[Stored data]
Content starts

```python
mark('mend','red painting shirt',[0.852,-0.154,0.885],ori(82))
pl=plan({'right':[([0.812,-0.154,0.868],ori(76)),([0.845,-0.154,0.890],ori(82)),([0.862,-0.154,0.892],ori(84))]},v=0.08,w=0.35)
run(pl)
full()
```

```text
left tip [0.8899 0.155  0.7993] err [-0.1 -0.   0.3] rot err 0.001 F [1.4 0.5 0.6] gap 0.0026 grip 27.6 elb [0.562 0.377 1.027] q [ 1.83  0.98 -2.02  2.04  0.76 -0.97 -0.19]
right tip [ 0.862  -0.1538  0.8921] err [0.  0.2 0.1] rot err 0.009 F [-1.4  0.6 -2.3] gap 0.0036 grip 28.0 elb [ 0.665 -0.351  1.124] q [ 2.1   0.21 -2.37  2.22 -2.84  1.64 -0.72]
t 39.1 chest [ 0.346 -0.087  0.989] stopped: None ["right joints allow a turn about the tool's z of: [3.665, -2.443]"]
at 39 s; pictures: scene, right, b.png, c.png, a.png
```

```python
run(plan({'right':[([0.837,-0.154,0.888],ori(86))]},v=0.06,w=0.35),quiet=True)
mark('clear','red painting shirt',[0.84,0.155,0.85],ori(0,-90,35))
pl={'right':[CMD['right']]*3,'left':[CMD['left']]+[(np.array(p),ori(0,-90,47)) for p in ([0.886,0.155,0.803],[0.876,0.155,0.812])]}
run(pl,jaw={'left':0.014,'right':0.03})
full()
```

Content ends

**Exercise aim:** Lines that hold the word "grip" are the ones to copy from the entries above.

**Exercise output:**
left tip [0.8899 0.155  0.7993] err [-0.1 -0.   0.3] rot err 0.001 F [1.4 0.5 0.6] gap 0.0026 grip 27.6 elb [0.562 0.377 1.027] q [ 1.83  0.98 -2.02  2.04  0.76 -0.97 -0.19]
right tip [ 0.862  -0.1538  0.8921] err [0.  0.2 0.1] rot err 0.009 F [-1.4  0.6 -2.3] gap 0.0036 grip 28.0 elb [ 0.665 -0.351  1.124] q [ 2.1   0.21 -2.37  2.22 -2.84  1.64 -0.72]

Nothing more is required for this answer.